To a pure originalist, this is an incoherent mixing of methodologies. Any ruling that departs from the original meaning should be thrown out. Judge Kavanaugh has called for no such thing.

.. Instead, he has proudly said that he’s a textualist, which means that he gives primacy to the ordinary meanings of the words of a statute, or the Constitution itself. Textualists steer away from other sources of meaning, like legislative history. Conservatives have often touted textualism for its neutral deference to the legislature. Three of the court’s conservative members — Chief Justice John Roberts and Justices Samuel Alito and Neal Gorsuch — lay claim to textualism as a guiding principle.

But textualism doesn’t serve as an overarching theory for conservative jurisprudence. Textualist interpretation can produce liberal as well as conservative interpretations of statutes. And because ambiguous phrasing in laws leaves judges with choices to make, it doesn’t put much of a restraint on judges.
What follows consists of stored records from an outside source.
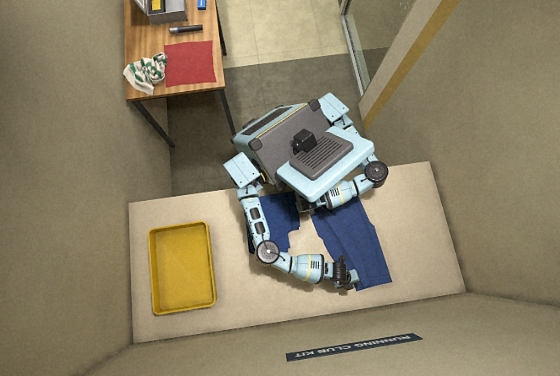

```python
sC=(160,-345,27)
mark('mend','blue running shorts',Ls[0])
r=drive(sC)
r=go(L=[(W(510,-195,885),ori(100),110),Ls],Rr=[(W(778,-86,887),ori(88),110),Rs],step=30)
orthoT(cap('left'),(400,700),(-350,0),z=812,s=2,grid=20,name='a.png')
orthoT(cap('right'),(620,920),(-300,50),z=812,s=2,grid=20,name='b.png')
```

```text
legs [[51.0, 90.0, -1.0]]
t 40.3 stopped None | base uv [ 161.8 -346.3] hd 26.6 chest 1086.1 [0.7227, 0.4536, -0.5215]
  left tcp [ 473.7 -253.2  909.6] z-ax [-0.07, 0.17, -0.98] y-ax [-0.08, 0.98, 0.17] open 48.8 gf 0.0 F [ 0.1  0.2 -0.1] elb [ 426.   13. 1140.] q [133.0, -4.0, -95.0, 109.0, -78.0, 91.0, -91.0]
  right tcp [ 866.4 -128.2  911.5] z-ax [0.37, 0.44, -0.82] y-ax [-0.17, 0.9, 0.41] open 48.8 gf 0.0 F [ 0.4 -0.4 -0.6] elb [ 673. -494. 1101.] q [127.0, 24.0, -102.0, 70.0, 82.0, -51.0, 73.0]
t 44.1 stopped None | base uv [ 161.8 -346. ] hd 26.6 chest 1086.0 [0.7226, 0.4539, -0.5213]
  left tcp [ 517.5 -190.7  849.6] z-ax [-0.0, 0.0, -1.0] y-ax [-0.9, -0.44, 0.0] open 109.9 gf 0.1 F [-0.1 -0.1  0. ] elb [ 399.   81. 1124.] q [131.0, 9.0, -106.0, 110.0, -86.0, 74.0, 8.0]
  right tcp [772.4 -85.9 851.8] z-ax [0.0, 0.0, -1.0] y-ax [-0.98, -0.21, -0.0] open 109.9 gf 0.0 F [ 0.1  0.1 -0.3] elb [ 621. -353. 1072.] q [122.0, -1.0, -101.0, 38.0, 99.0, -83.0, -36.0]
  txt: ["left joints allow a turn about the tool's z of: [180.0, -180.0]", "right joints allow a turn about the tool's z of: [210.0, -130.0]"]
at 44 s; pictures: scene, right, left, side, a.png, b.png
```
As Judge Kavanaugh has said, quoting the liberal-moderate Justice Elena Kagan, “We are all textualists now.” This means that textualism offers neither a clear dividing line from liberals nor the historical gravitas of originalism.

.. This is clear from the conservatives’ expansive interpretation of the First Amendment’s guarantee of free speech, an approach that has no historical support from the time the First Amendment was written. Despite this, in a series of decisions, from Citizens United in 2010, which opened a faucet of campaign donations and spending, to Janus v. AFSCME in June, which diminished the clout of unions by stopping them from collecting dues from all the workers they represent, conservatives have used the First Amendment to strike down laws that regulate corporations, help unions and limit the influence of money on politics.

.. Tellingly, the court has accepted far more cases involving challenges to regulations of conservative speech than previous courts, with a win rate of 69 percent, compared with 21 percent for cases involving liberal speech. Judge Kavanaugh, too, has embraced this business-friendly interpretation of the First Amendment.

.. With five reliable members, the court’s conservative wing will be in a position to accomplish much, and for the most part it will be easier to achieve its goals without originalism.

.. Expect a reappearance, however, when it comes time to reconsider the constitutional right to abortion access established in Roe v. Wade. With that important exception, originalism has largely served its purpose and can be cast away

.. Judge Kavanaugh’s supporters call him an originalist rather than the pro-business Republican he is because of the theory’s claim that it separates law from politics. As the gap between originalism and the greater goals of conservative jurisprudence widens, however, the claim that the Supreme Court stands above the political fray, already damaged, will become harder to sustain.